One of the less-discussed stories this week was that a consortium of traditionally published newspapers was starting to lobby for some sort of arrangement to break the “digital duopoly” of Facebook and Google on digital content. In this Ars Technica article, they point to the (recently renamed) News Media Alliance, which wants the U.S. government to relax antitrust restrictions so that the Alliance can negotiate with the Google-Facebook “duopoly.”
There’s no question that the Internet has changed the whole ecological balance of the way news is presented and published. We’ve been writing about those changes for close to ten years here at PJ Media. But the answer to a change in the environment is to adapt, not turn to some central power to fix it.
The business of newspapers — for all the self-righteous talk about “the people’s right to know,” the First Amendment, and “afflicting the comfortable while comforting the afflicted” — is to sell advertising. I wrote about this in 2013:
As a business, newspapers do one thing: they sell advertising. All the content in the newspaper that isn’t advertising is just there because, the company hopes, it will attract people who will then see the advertising. All of the journalism-school preening about how Journalism Is A Profession is a self-important fantasy. So if we want to understand what’s happening to newspapers, it’s the advertising business we want to understand.
The problem newspapers have now is that — compared to web advertising — they’re very expensive.

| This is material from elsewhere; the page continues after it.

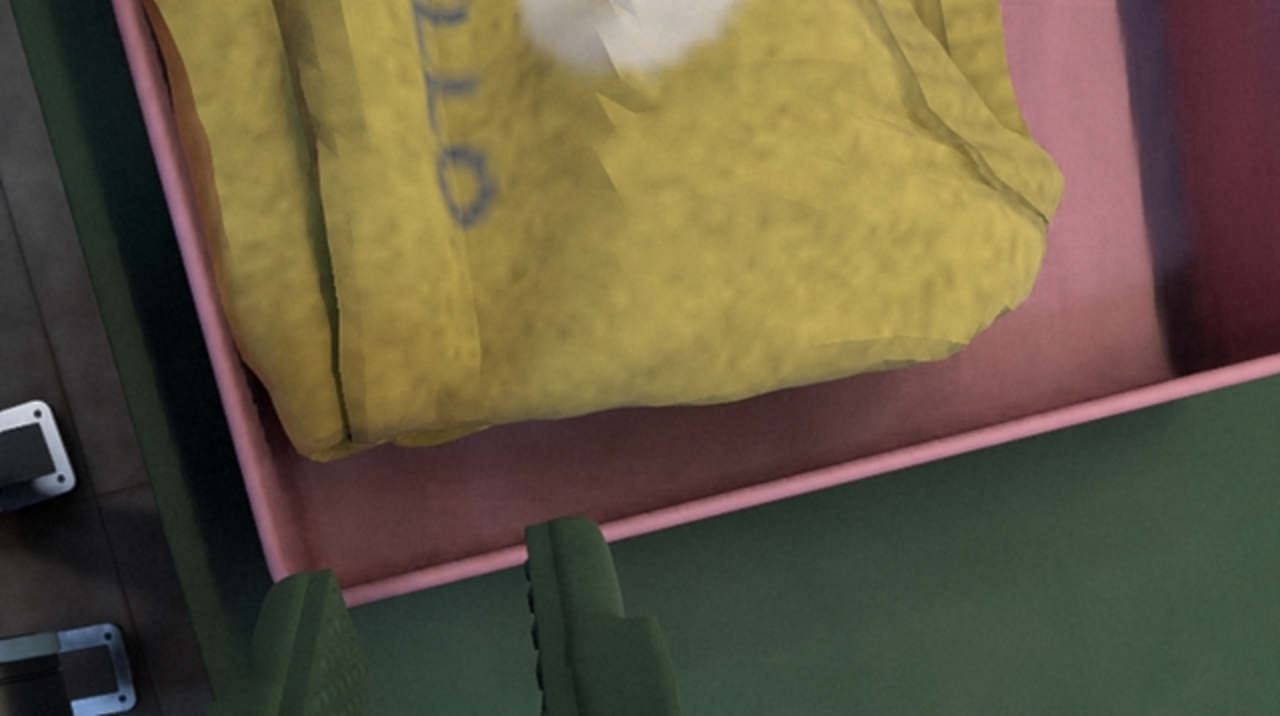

The tradeoff for newspapers, though, was that it actually cost a lot of money to print each paper — both a big fixed cost for the presses and a pretty significant cost [per copy]. Working very roughly from the New York Times 10K statement, we see they print on average a little more than a million copies a day, so 365 million copies a year at a total operating cost of about $2.1 billion. Which is about $5.75 a copy.

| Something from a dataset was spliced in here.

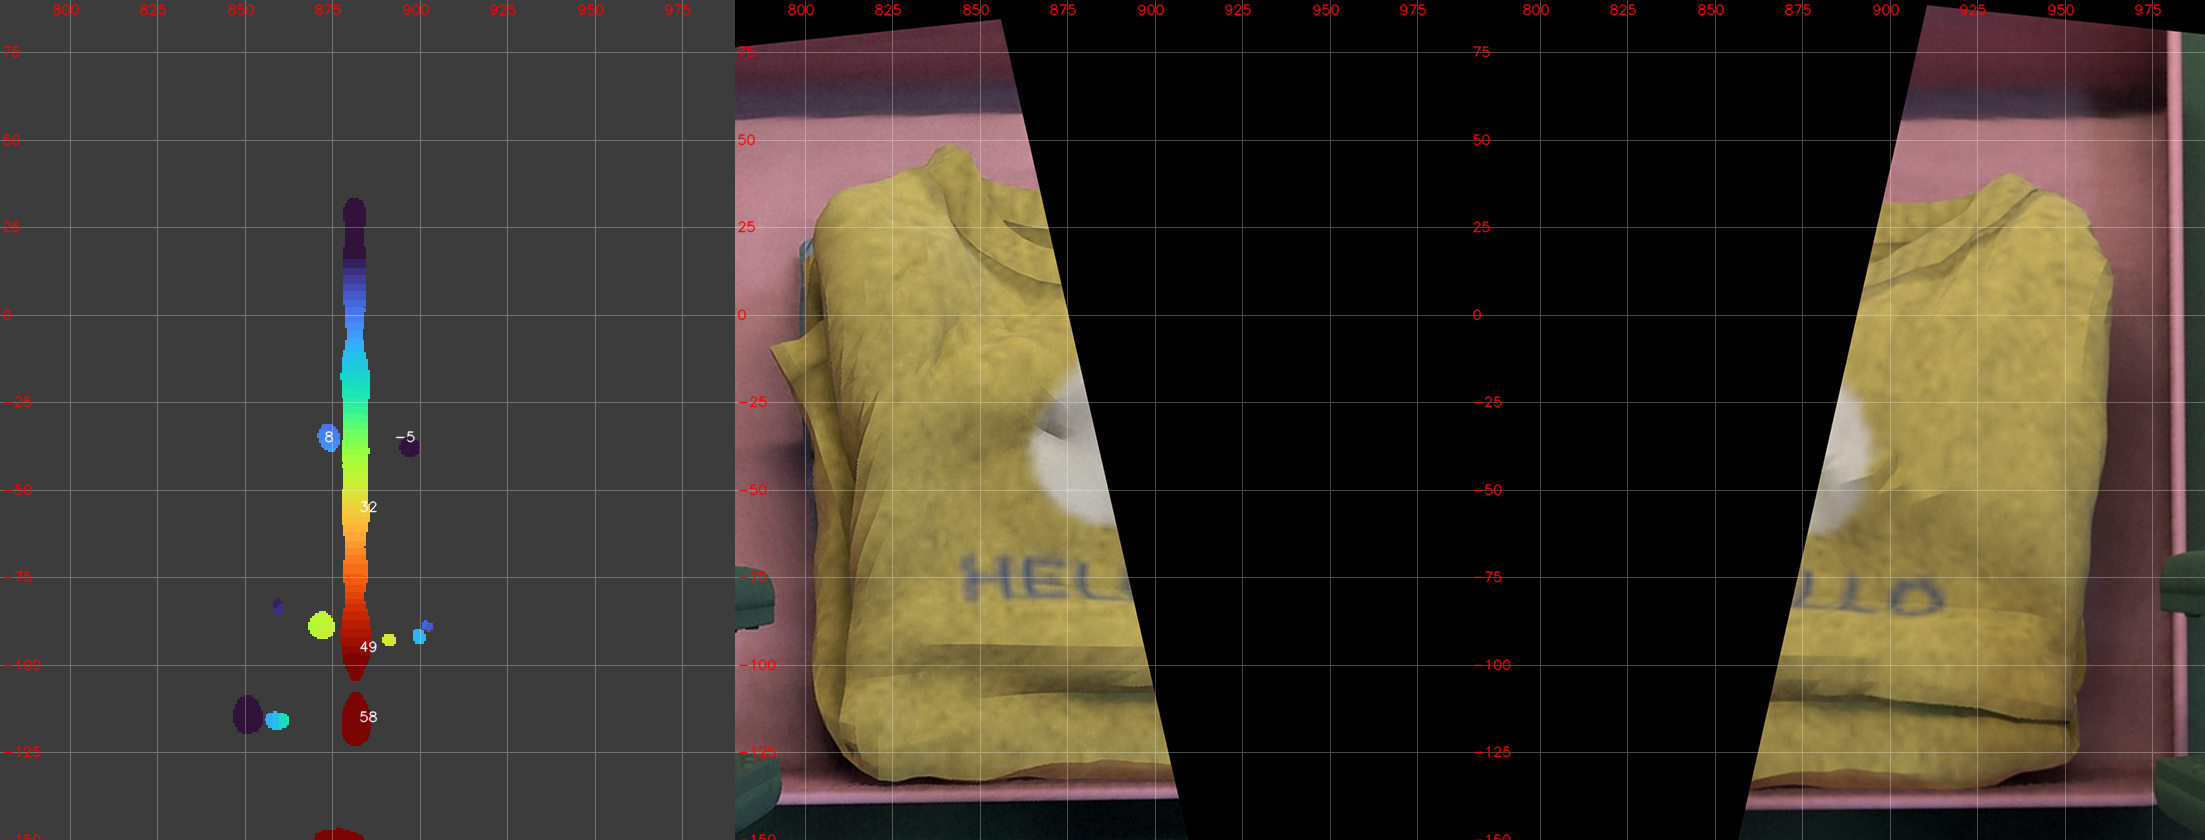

Now, it happens that one website with which I’m familiar is viewed well over 10 million times a month, 120 million times a year. At the cost of providing the print New York Times, that would be something like $690 million a year.

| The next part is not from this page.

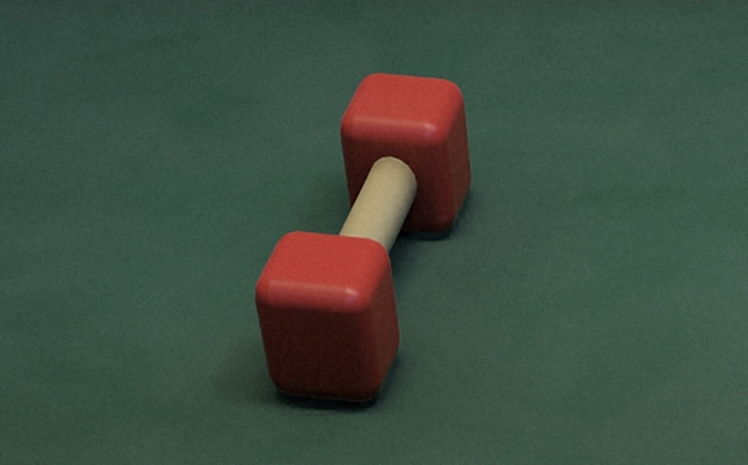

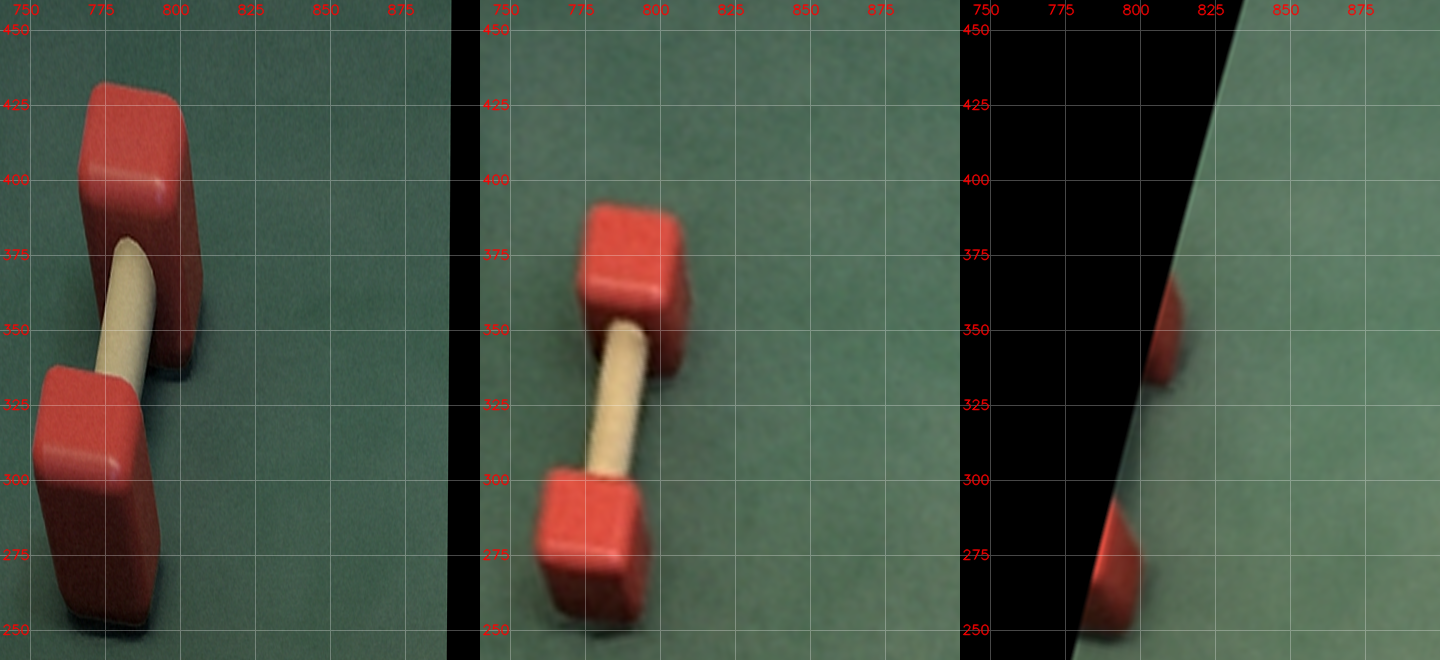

I can promise you that we’re not spending two-thirds of a billion dollars a year on this.
Compare that now to Google, which (although the newspapers won’t admit it) is in the same business. Google can deliver an ad for something like .04 percent of the cost, with 100 times better effect. (You can read the details in the article I linked above.)
The truth is that web publishing is in the neighborhood of one-ten-thousandth as expensive as print publishing, but the big newspaper publishers can’t downsize enough to compensate. (Who would pay for Thomas Friedman’s fly-to-China-on-a-whim expense account and palatial estate?) So they want the government to use antitrust leverage to force the companies that are beating them like rented mules to pay them more, in order to prop up the business model that no longer works.